You are correct in what you say. There is considerable value in homeownership for the reasons stated plus many more. I agree with you about the unscrupulous methods and people involved in the creation of the bubble. It is a tough time for first-time buyers.
Amen to that... those who have really lost out ARE those young and/or new home owners... We''ve seen many comments talking about how they''re simply stupid for buying the latest & best while you folks settled for hand-me-downs etc... Perhaps a few, but in most instances - these young/new homeowners have to pay a massively higher price as a % of income for the same home YOU bought back when YOU were young/new to the home buying market. Most of the people I see getting these huge houses & all the latest awesome frills are NOT young/new buyers; rather, they''re mostly people who DID buy way back when & are now sitting on goldmines because their homes appreciated so much in value - that they''ve re-invested in the same real estate market that got them so much equity in the first place - driving prices thru the roof... Basically, there''s 2 groups of people here - those who face very high home prices, yet also benefitted from their OWN home''s value doubling tripling... and those who face very high home prices who did NOT own a home, or own one for long...
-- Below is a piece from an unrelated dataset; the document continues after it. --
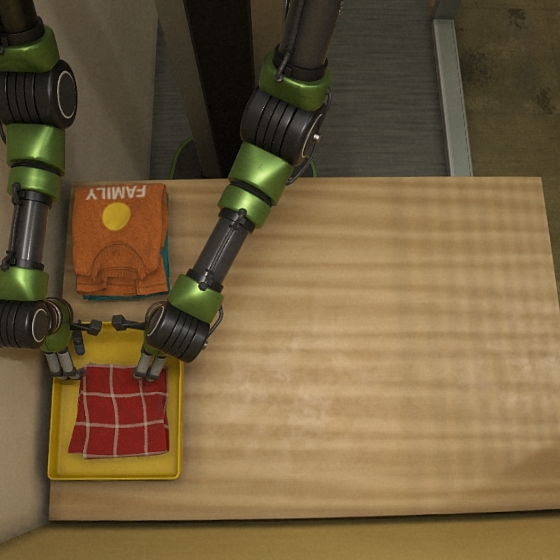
Both myself & my wife are professionals who make decent salaries - we''ve only got 1 new baby and could only afford to buy a small vintage condo in Chicago that''s got some shady elements in the neighborhood
It seems to me that viewing human labor as a commodity is the most short-sided and self-destructive management policy one could think of. It does not provide any incentive to invest in human capital and boost skill levels in the workforce. The ''labor as a commodity'' thinking is a trap that keeps us all down.
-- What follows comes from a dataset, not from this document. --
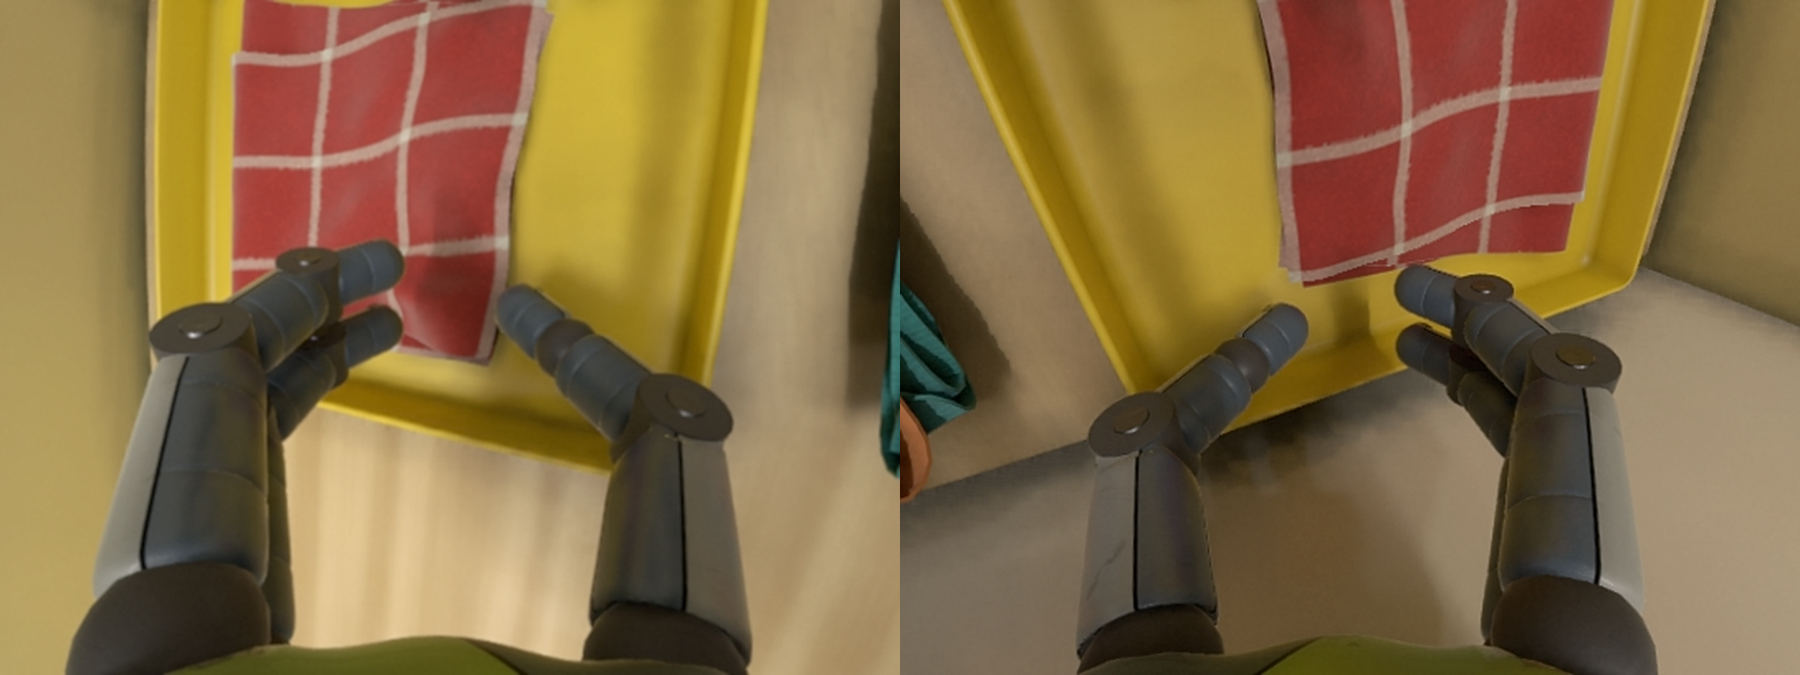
Choose your favorite candidate -- change anytime --
www.netvote2008.com
As far as sub-prime mortgages--need I say more? If it is too good to be true, it usually is too good to be true. The same is true with ARMs. Some people want the government to bail these people out. The job of the government is not to bail people out of every poor decision they make. They agreed to the terms of the loan; then they have to live with the consequences.
If the lender defrauded people, that is a different story and needs to be dealt with in criminal and civil court.
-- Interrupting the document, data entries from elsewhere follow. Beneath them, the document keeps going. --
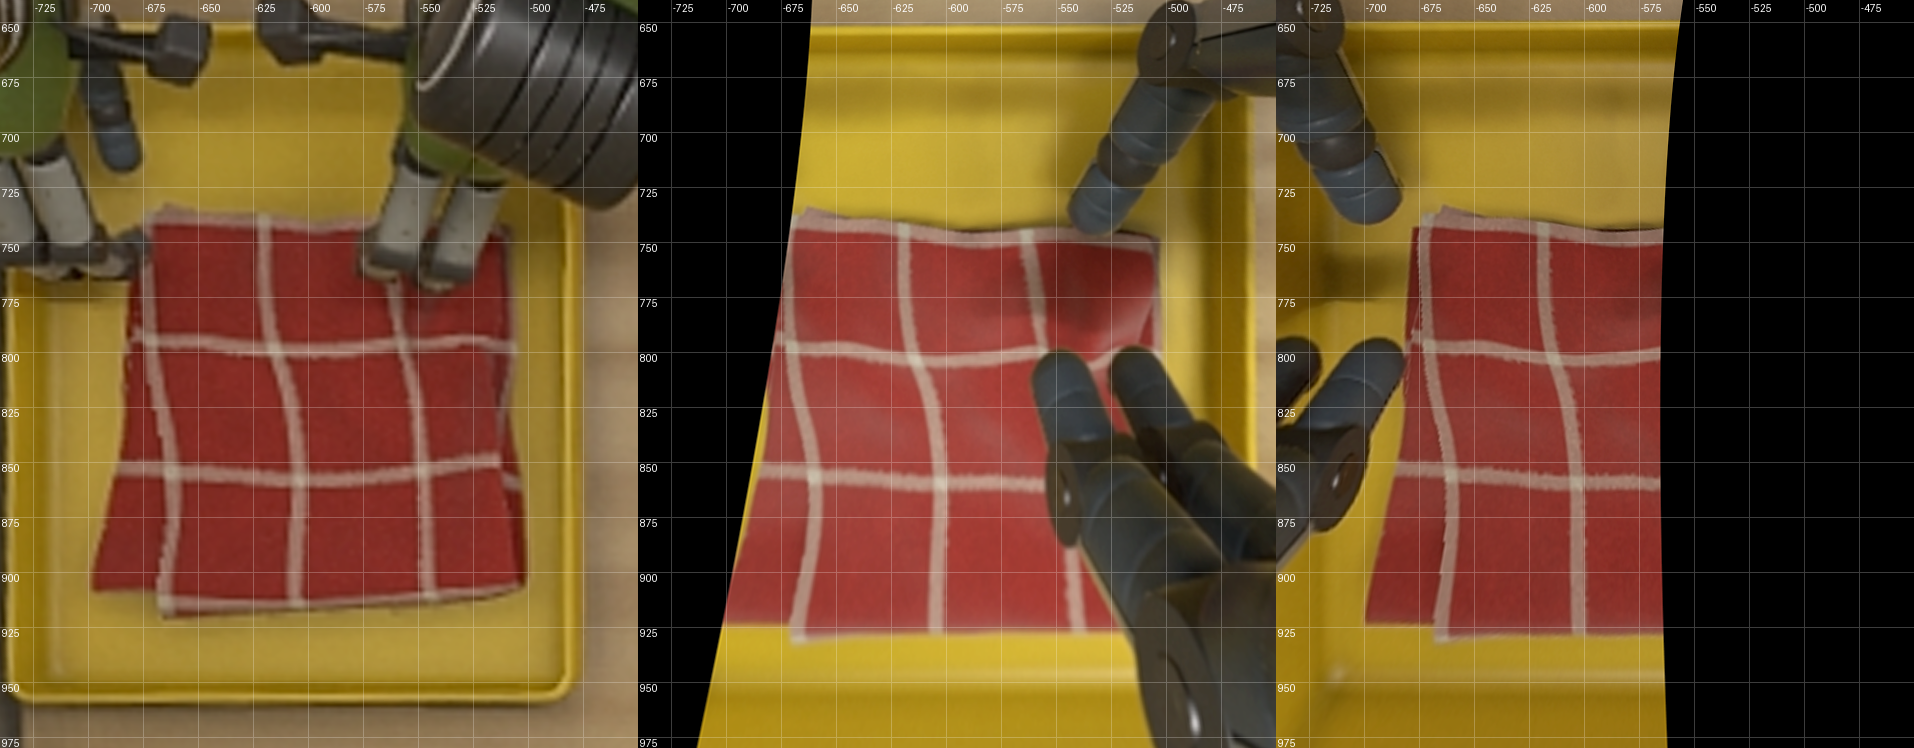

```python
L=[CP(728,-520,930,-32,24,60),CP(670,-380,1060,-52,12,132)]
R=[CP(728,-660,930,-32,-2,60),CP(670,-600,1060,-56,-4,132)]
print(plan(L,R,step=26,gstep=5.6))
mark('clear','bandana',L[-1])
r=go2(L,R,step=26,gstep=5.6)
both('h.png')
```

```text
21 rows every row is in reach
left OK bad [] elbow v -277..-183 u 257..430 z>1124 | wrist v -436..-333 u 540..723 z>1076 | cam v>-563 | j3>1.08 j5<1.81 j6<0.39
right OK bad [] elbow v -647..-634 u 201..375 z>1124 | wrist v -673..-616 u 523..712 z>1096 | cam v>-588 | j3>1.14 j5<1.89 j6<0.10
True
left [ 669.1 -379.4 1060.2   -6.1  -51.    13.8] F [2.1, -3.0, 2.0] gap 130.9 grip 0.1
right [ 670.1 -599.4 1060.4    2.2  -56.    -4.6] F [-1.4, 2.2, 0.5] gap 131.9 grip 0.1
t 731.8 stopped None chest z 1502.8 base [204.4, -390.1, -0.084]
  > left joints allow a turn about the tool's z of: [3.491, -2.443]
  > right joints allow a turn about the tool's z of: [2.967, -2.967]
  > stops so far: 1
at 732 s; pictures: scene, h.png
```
Simple reasoning could have prevented this, but greed gets in the way. Think about it - If I send US jobs overseas and render many people here unemployed, who will buy my products/services? Wow! What insight! You mean if jobs keep floating out of this Country, people won''t be able to make a living???
Real Rocket Science, but here we are........
I hope I''m wrong........
Simple reasoning could have prevented this, but greed gets in the way. Think about it - If I send US jobs overseas and render many people here unemployed, who will buy my products/services? Wow! What insight! You mean if jobs keep floating out of this Country, people won''''t be able to make a living???
Real Rocket Science, but here we are........
Posted by pilgrimsprog at 04:27 PM : Nov 14, 2007
Worse than that. They also pay-off politicians to pass laws so they can monopolize industries and prevent a US made product from getting in the market.
We should be looking at proper solutions and not blaming everyone else, *** it.
Posted by ivymw2002 at 04:45 PM : Nov 14, 2007
Maybe if they stop lying they''ll cure their obesity problem too?